Время от времени до него долетали обрывки приглушенной беседы на английском и греческом языках, которые тонули в тихом рокотании моря. В сгустившихся сумерках приближающейся ночи смутно вырисовывались очертания двух близко сидящих людей, и молчаливый наблюдатель отчетливо видел лишь кончик зажженной Каролидесом сигары, сильный аромат которой перекрывал даже душное благоухание тропических растений.

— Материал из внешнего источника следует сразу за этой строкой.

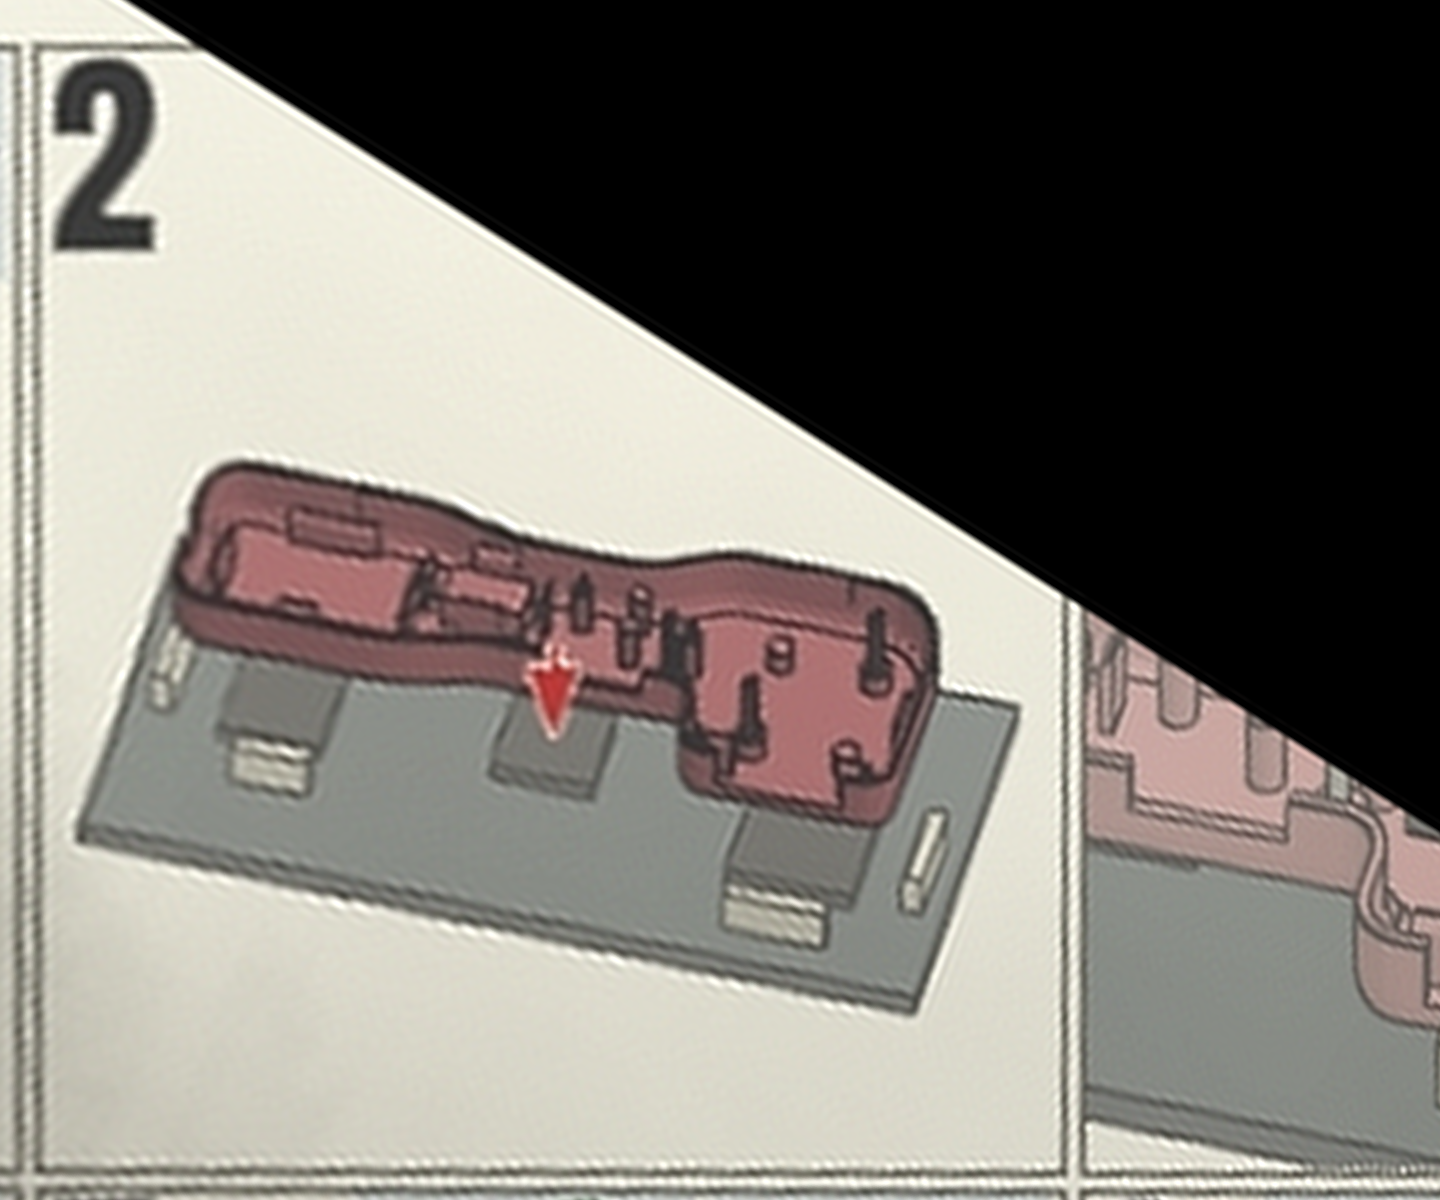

Над заливом между морем и небом повис багряный сумрак. Перед тем как умолкнуть на ночь, какая-то птица выводила трели и подавала сигнал отбоя на свой манер. Вскоре пара греков ушла, и ночь, лишенная их присутствия, показалась холодной и промозглой. Сурово серебрилось повернутое дымкой море, вдалеке тускло светились огоньки следуюших таинственными маршрутами кораблей. Томпсон содрогнулся, но тому виной был не внезапно налетевший ветерок. Англичанин приступил к своему одинокому ужину.
2
На следующее утро Томпсон завтракал поздно, вышел из-за стола уже после десяти часов и не встретил так заинтересовавших его постояльцев. После еды он сел на гостиничный автобус и поехал в город. Побывал на почте, где его дожидались несколько писем. Впрочем, важных среди них не оказалось. Зашел в «Томас Кук»[8]. Выпил аперитив на террасе кафе. Сидя в тенистом уголке с видом на море, Томпсон не уставал дивиться проходящему мимо него параду карикатурных людей, которые бесцельно бродили взад и вперед по Гран-Корниш.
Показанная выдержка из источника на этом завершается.